Cependant on peut dire, pour justifier cette indulgence, que l’Eglise regarde de plus près aux qualités des Ministres qu’elle admet, que des Ministres déjà reçus, qu’un refus ne fait pas autant de tort qu’un châtiment, que la privation de tout privilège clérical est une plus grande punition que la simple exclusion, qu’on exclut pour de simples défauts de corps ou d’esprit, qui ne sont point de péchés, et que des bouffons, tels qu’ils étaient dans ce siècle, qui amusaient les passants dans les rues, étaient moins pernicieux et moins coupables que des Comédiens et Comédiennes de profession qui passent toute leur vie à exciter par toute sorte d’artifices les passions les plus criminelles : métier si opposé au christianisme, que d’autres canons appellent cette espèce d’hommes des apostats et des démons. […] Faut-il être surpris si un Comédien, quoiqu’il ait quitté ce métier infâme, traité comme un énergumène qui serait délivré du Démon, ne peut encore recevoir les ordres, sans dispense ? […] On se contenta dans la suite d’un renoncement général au démon, à la chair et au monde, et à ses pompes, qu’on y fait faire encore aujourd’hui, parce qu’on regarde avec raison ce renoncement comme une abjuration bien précise du spectacle. […] C’est moins le théâtre d’une pièce dramatique que le théâtre des plus dangereuses pompes du monde, des plus redoutables tentations du démon, des plus grandes faiblesses de la chair.

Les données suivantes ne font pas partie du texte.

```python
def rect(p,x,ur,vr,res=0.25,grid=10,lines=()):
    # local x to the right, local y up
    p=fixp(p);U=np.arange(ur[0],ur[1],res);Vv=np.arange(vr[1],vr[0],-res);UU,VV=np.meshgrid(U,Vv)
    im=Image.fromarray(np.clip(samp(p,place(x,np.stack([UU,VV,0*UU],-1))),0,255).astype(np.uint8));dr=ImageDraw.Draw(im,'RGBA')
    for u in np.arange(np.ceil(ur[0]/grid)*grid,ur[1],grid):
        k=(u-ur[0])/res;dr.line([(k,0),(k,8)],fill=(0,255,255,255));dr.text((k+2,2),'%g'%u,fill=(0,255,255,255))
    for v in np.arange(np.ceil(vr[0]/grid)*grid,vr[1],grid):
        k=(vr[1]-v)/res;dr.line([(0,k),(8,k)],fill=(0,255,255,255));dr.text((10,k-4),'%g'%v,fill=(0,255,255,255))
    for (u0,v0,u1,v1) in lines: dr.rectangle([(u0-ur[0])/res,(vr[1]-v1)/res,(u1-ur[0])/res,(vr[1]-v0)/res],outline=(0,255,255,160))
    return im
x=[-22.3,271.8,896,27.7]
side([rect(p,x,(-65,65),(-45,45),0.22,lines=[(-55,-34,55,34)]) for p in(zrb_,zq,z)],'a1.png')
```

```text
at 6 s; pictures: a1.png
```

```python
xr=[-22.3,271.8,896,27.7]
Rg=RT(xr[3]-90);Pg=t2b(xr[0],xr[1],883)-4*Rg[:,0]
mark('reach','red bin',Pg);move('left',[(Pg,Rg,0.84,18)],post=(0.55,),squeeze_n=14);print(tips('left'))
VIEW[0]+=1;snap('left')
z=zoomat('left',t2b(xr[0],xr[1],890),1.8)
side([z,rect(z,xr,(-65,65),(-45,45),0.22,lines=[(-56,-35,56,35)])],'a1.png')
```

Jésus-Christ même a toléré Judas, c’est-à-dire un démon, un voleur, un traître, par qui il savait qu’il devait être vendu ; il le laissa participer avec la troupe innocente des Apôtres à ce prix de notre Rédemption qui est connu des Fidèles ? […] » Que les Prédicateurs et les Théologiens, frappés de ces exemples, ne cessent point de crier contre les Spectacles, tandis que l’Eglise lance ses foudres contre les Comédiens ; qu’ils représentent le Théâtre, comme l’école de l’impureté, la nourriture des passions, l’assemblage des ruses du démon pour les réveiller, où les yeux sont environnés d’objets séducteurs, les oreilles ouvertes à des discours souvent obscènes et toujours profanes, qui infectent le cœur et l’esprit.